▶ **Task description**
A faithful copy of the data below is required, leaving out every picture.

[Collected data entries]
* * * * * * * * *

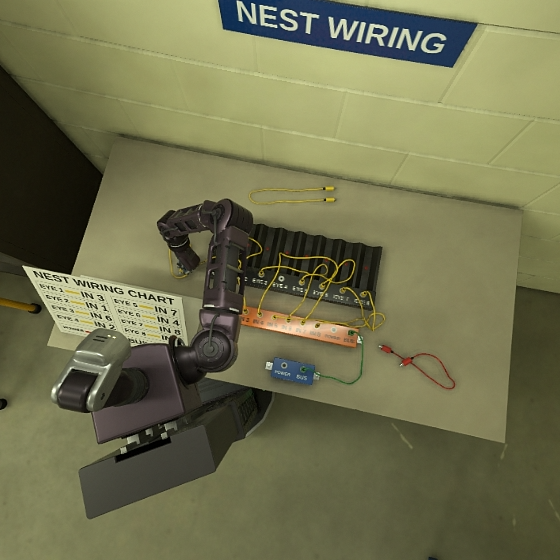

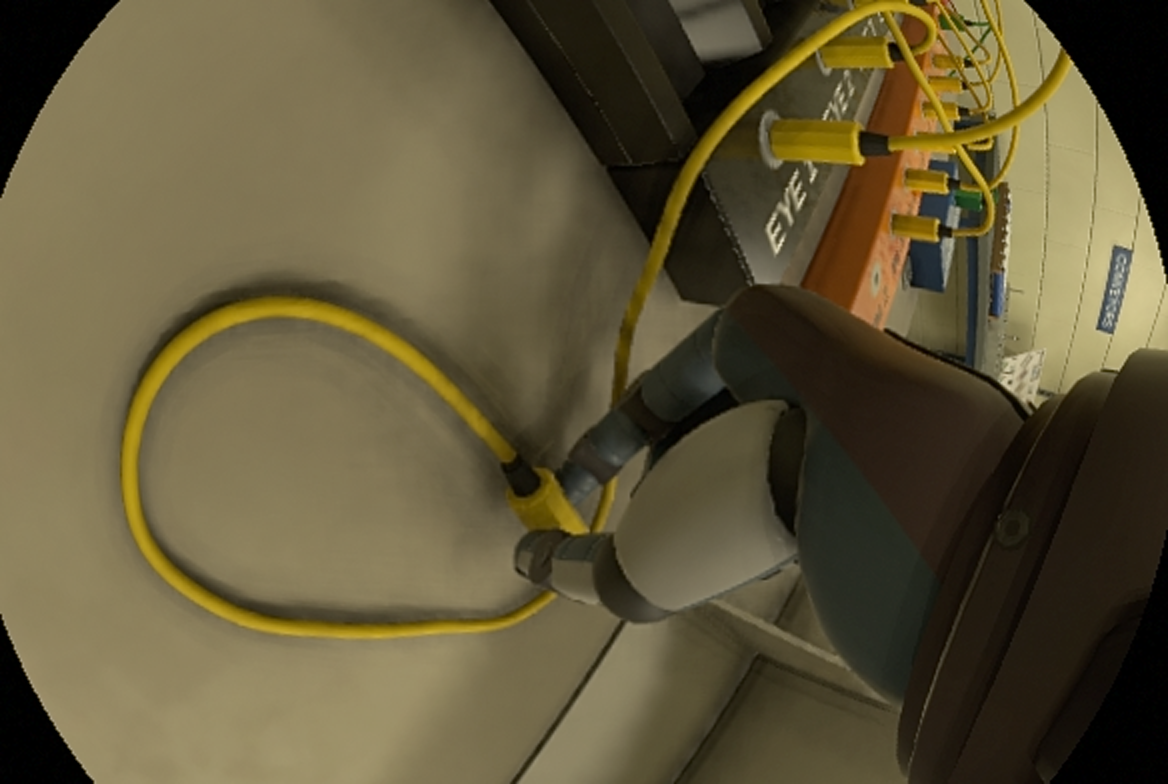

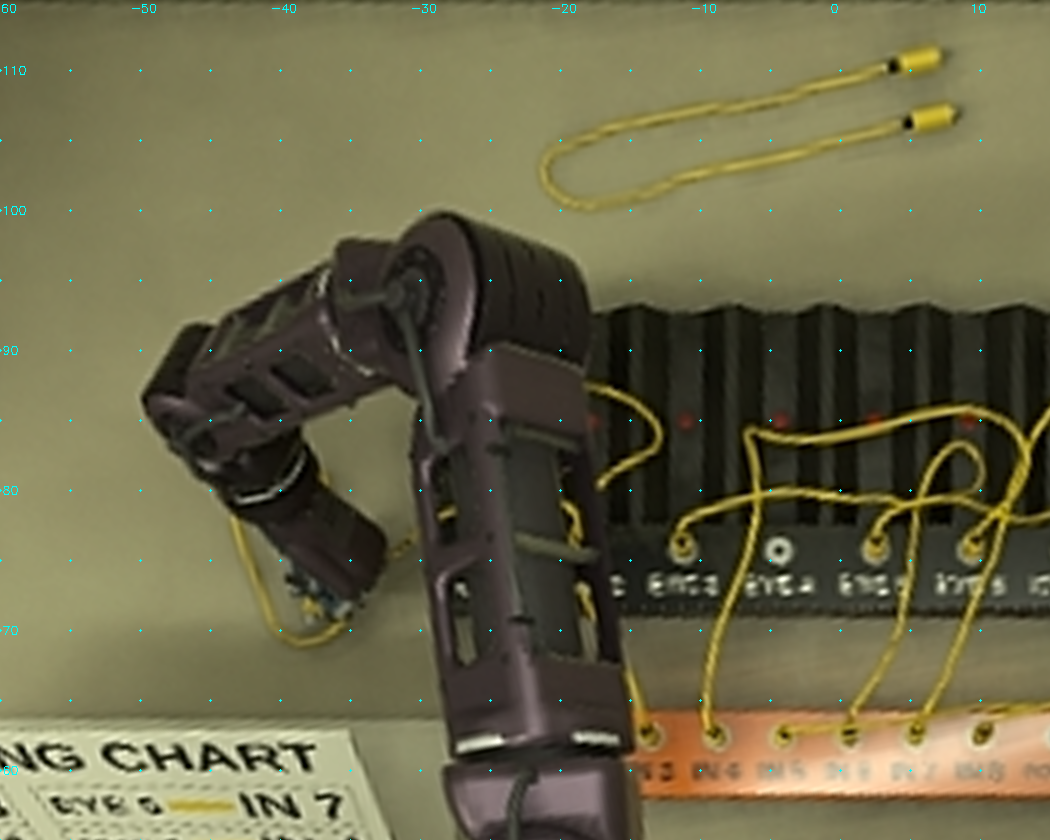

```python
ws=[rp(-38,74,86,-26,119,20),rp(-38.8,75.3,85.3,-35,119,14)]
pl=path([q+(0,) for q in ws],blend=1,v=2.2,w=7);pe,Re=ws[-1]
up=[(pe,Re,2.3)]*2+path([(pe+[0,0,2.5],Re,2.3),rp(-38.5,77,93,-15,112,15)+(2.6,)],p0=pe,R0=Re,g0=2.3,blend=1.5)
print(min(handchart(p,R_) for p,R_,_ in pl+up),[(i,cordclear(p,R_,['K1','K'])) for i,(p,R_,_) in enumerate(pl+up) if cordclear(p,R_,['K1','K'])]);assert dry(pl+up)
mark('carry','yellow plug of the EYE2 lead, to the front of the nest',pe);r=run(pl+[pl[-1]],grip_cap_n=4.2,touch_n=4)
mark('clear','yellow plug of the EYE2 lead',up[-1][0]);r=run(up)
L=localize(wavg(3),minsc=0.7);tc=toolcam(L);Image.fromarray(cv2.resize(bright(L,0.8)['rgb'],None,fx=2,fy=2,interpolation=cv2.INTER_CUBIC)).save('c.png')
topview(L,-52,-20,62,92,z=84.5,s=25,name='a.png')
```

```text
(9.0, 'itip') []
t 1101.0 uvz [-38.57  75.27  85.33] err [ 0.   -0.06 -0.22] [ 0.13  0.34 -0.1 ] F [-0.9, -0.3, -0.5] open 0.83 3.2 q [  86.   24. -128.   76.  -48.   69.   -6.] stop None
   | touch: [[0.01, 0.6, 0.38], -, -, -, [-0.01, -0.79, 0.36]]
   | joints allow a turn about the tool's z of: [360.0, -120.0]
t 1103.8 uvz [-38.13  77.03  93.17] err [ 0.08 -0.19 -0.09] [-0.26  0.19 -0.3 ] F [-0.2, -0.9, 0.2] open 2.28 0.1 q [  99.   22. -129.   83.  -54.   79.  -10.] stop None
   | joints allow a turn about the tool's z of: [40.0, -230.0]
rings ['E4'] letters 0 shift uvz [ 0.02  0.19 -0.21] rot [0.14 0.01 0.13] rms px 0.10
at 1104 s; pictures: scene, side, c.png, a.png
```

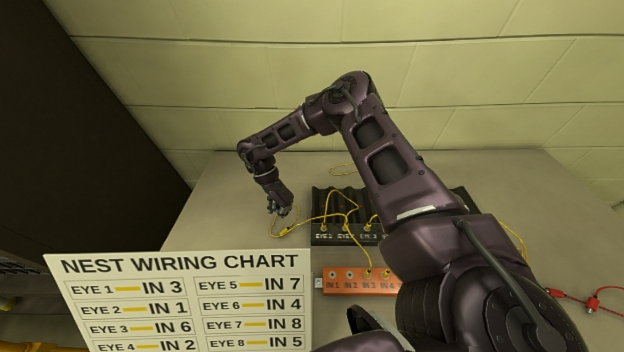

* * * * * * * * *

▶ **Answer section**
```python
ws=[rp(-38,74,86,-26,119,20),rp(-38.8,75.3,85.3,-35,119,14)]
pl=path([q+(0,) for q in ws],blend=1,v=2.2,w=7);pe,Re=ws[-1]
up=[(pe,Re,2.3)]*2+path([(pe+[0,0,2.5],Re,2.3),rp(-38.5,77,93,-15,112,15)+(2.6,)],p0=pe,R0=Re,g0=2.3,blend=1.5)
print(min(handchart(p,R_) for p,R_,_ in pl+up),[(i,cordclear(p,R_,['K1','K'])) for i,(p,R_,_) in enumerate(pl+up) if cordclear(p,R_,['K1','K'])]);assert dry(pl+up)
mark('carry','yellow plug of the EYE2 lead, to the front of the nest',pe);r=run(pl+[pl[-1]],grip_cap_n=4.2,touch_n=4)
mark('clear','yellow plug of the EYE2 lead',up[-1][0]);r=run(up)
L=localize(wavg(3),minsc=0.7);tc=toolcam(L);Image.fromarray(cv2.resize(bright(L,0.8)['rgb'],None,fx=2,fy=2,interpolation=cv2.INTER_CUBIC)).save('c.png')
topview(L,-52,-20,62,92,z=84.5,s=25,name='a.png')
```

```text
(9.0, 'itip') []
t 1101.0 uvz [-38.57  75.27  85.33] err [ 0.   -0.06 -0.22] [ 0.13  0.34 -0.1 ] F [-0.9, -0.3, -0.5] open 0.83 3.2 q [  86.   24. -128.   76.  -48.   69.   -6.] stop None
   | touch: [[0.01, 0.6, 0.38], -, -, -, [-0.01, -0.79, 0.36]]
   | joints allow a turn about the tool's z of: [360.0, -120.0]
t 1103.8 uvz [-38.13  77.03  93.17] err [ 0.08 -0.19 -0.09] [-0.26  0.19 -0.3 ] F [-0.2, -0.9, 0.2] open 2.28 0.1 q [  99.   22. -129.   83.  -54.   79.  -10.] stop None
   | joints allow a turn about the tool's z of: [40.0, -230.0]
rings ['E4'] letters 0 shift uvz [ 0.02  0.19 -0.21] rot [0.14 0.01 0.13] rms px 0.10
at 1104 s; pictures: scene, side, c.png, a.png
```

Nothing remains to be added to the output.